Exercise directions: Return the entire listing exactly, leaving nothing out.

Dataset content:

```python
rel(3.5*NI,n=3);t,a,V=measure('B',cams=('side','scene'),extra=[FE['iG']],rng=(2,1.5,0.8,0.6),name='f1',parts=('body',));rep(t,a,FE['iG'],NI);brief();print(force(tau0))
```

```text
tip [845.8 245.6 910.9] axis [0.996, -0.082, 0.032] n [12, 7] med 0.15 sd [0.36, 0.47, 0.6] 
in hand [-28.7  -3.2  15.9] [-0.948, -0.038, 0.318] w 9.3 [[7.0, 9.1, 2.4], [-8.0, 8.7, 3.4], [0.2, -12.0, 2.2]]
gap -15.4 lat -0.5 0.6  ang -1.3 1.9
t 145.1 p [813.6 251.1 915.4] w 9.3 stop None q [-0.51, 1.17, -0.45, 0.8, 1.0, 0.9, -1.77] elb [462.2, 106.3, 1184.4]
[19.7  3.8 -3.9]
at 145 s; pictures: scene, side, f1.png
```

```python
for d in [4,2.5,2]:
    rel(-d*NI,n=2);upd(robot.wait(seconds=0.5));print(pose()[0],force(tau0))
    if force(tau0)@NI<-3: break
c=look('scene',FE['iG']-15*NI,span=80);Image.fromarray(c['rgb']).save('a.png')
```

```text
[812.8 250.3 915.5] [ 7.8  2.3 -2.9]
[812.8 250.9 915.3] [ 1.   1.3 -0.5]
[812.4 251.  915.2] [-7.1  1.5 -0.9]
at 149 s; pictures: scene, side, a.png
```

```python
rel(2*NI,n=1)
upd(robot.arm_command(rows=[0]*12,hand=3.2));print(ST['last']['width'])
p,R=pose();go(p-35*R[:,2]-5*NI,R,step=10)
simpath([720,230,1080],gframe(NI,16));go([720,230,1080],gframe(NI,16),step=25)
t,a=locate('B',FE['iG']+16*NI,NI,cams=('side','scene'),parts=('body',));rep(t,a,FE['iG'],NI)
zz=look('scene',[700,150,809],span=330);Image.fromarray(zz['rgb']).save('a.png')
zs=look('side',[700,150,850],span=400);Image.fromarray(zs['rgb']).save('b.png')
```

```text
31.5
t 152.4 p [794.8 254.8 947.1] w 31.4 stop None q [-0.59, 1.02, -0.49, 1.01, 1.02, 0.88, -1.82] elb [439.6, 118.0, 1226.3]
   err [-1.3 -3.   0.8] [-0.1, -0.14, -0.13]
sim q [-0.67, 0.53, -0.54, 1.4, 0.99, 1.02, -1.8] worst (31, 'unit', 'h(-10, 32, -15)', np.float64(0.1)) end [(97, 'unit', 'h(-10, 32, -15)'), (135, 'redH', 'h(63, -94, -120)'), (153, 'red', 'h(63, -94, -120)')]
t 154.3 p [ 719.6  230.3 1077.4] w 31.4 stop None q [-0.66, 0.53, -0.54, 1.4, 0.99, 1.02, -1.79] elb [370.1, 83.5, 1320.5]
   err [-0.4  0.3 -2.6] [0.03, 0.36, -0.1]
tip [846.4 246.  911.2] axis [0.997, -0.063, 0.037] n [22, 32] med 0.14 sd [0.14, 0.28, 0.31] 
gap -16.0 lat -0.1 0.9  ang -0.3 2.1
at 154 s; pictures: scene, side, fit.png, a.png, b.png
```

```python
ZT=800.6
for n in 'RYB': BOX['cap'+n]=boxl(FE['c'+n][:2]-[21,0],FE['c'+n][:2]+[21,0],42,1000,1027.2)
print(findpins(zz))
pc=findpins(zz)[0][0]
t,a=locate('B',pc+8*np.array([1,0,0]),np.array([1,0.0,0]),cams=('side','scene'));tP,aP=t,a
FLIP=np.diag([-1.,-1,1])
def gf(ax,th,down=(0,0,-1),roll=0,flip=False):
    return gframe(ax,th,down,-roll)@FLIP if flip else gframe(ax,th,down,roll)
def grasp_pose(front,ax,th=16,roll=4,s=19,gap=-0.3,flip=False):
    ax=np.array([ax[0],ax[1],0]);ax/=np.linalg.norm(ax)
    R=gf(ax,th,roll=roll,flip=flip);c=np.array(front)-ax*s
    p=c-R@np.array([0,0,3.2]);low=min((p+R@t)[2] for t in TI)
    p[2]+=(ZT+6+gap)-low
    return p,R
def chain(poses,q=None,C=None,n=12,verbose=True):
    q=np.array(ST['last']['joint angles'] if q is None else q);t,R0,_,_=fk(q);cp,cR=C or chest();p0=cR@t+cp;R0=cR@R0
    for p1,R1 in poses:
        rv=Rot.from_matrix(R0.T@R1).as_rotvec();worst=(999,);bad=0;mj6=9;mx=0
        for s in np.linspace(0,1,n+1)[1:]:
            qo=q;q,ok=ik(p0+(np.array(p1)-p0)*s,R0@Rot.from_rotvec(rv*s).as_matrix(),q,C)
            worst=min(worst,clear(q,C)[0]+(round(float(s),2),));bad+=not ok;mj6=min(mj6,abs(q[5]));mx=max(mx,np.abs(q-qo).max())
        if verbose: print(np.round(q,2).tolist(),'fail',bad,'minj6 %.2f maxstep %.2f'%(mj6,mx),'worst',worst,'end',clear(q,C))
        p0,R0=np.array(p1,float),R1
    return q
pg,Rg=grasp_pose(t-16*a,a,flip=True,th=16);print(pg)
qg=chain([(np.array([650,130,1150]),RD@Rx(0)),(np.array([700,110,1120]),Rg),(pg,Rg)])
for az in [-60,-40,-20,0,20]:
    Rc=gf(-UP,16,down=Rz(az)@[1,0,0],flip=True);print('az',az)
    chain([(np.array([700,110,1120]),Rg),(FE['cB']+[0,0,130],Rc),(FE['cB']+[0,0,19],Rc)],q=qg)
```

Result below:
```python
rel(3.5*NI,n=3);t,a,V=measure('B',cams=('side','scene'),extra=[FE['iG']],rng=(2,1.5,0.8,0.6),name='f1',parts=('body',));rep(t,a,FE['iG'],NI);brief();print(force(tau0))
```

```text
tip [845.8 245.6 910.9] axis [0.996, -0.082, 0.032] n [12, 7] med 0.15 sd [0.36, 0.47, 0.6] 
in hand [-28.7  -3.2  15.9] [-0.948, -0.038, 0.318] w 9.3 [[7.0, 9.1, 2.4], [-8.0, 8.7, 3.4], [0.2, -12.0, 2.2]]
gap -15.4 lat -0.5 0.6  ang -1.3 1.9
t 145.1 p [813.6 251.1 915.4] w 9.3 stop None q [-0.51, 1.17, -0.45, 0.8, 1.0, 0.9, -1.77] elb [462.2, 106.3, 1184.4]
[19.7  3.8 -3.9]
at 145 s; pictures: scene, side, f1.png
```

```python
for d in [4,2.5,2]:
    rel(-d*NI,n=2);upd(robot.wait(seconds=0.5));print(pose()[0],force(tau0))
    if force(tau0)@NI<-3: break
c=look('scene',FE['iG']-15*NI,span=80);Image.fromarray(c['rgb']).save('a.png')
```

```text
[812.8 250.3 915.5] [ 7.8  2.3 -2.9]
[812.8 250.9 915.3] [ 1.   1.3 -0.5]
[812.4 251.  915.2] [-7.1  1.5 -0.9]
at 149 s; pictures: scene, side, a.png
```

```python
rel(2*NI,n=1)
upd(robot.arm_command(rows=[0]*12,hand=3.2));print(ST['last']['width'])
p,R=pose();go(p-35*R[:,2]-5*NI,R,step=10)
simpath([720,230,1080],gframe(NI,16));go([720,230,1080],gframe(NI,16),step=25)
t,a=locate('B',FE['iG']+16*NI,NI,cams=('side','scene'),parts=('body',));rep(t,a,FE['iG'],NI)
zz=look('scene',[700,150,809],span=330);Image.fromarray(zz['rgb']).save('a.png')
zs=look('side',[700,150,850],span=400);Image.fromarray(zs['rgb']).save('b.png')
```

```text
31.5
t 152.4 p [794.8 254.8 947.1] w 31.4 stop None q [-0.59, 1.02, -0.49, 1.01, 1.02, 0.88, -1.82] elb [439.6, 118.0, 1226.3]
   err [-1.3 -3.   0.8] [-0.1, -0.14, -0.13]
sim q [-0.67, 0.53, -0.54, 1.4, 0.99, 1.02, -1.8] worst (31, 'unit', 'h(-10, 32, -15)', np.float64(0.1)) end [(97, 'unit', 'h(-10, 32, -15)'), (135, 'redH', 'h(63, -94, -120)'), (153, 'red', 'h(63, -94, -120)')]
t 154.3 p [ 719.6  230.3 1077.4] w 31.4 stop None q [-0.66, 0.53, -0.54, 1.4, 0.99, 1.02, -1.79] elb [370.1, 83.5, 1320.5]
   err [-0.4  0.3 -2.6] [0.03, 0.36, -0.1]
tip [846.4 246.  911.2] axis [0.997, -0.063, 0.037] n [22, 32] med 0.14 sd [0.14, 0.28, 0.31] 
gap -16.0 lat -0.1 0.9  ang -0.3 2.1
at 154 s; pictures: scene, side, fit.png, a.png, b.png
```

```python
ZT=800.6
for n in 'RYB': BOX['cap'+n]=boxl(FE['c'+n][:2]-[21,0],FE['c'+n][:2]+[21,0],42,1000,1027.2)
print(findpins(zz))
pc=findpins(zz)[0][0]
t,a=locate('B',pc+8*np.array([1,0,0]),np.array([1,0.0,0]),cams=('side','scene'));tP,aP=t,a
FLIP=np.diag([-1.,-1,1])
def gf(ax,th,down=(0,0,-1),roll=0,flip=False):
    return gframe(ax,th,down,-roll)@FLIP if flip else gframe(ax,th,down,roll)
def grasp_pose(front,ax,th=16,roll=4,s=19,gap=-0.3,flip=False):
    ax=np.array([ax[0],ax[1],0]);ax/=np.linalg.norm(ax)
    R=gf(ax,th,roll=roll,flip=flip);c=np.array(front)-ax*s
    p=c-R@np.array([0,0,3.2]);low=min((p+R@t)[2] for t in TI)
    p[2]+=(ZT+6+gap)-low
    return p,R
def chain(poses,q=None,C=None,n=12,verbose=True):
    q=np.array(ST['last']['joint angles'] if q is None else q);t,R0,_,_=fk(q);cp,cR=C or chest();p0=cR@t+cp;R0=cR@R0
    for p1,R1 in poses:
        rv=Rot.from_matrix(R0.T@R1).as_rotvec();worst=(999,);bad=0;mj6=9;mx=0
        for s in np.linspace(0,1,n+1)[1:]:
            qo=q;q,ok=ik(p0+(np.array(p1)-p0)*s,R0@Rot.from_rotvec(rv*s).as_matrix(),q,C)
            worst=min(worst,clear(q,C)[0]+(round(float(s),2),));bad+=not ok;mj6=min(mj6,abs(q[5]));mx=max(mx,np.abs(q-qo).max())
        if verbose: print(np.round(q,2).tolist(),'fail',bad,'minj6 %.2f maxstep %.2f'%(mj6,mx),'worst',worst,'end',clear(q,C))
        p0,R0=np.array(p1,float),R1
    return q
pg,Rg=grasp_pose(t-16*a,a,flip=True,th=16);print(pg)
qg=chain([(np.array([650,130,1150]),RD@Rx(0)),(np.array([700,110,1120]),Rg),(pg,Rg)])
for az in [-60,-40,-20,0,20]:
    Rc=gf(-UP,16,down=Rz(az)@[1,0,0],flip=True);print('az',az)
    chain([(np.array([700,110,1120]),Rg),(FE['cB']+[0,0,130],Rc),(FE['cB']+[0,0,19],Rc)],q=qg)
```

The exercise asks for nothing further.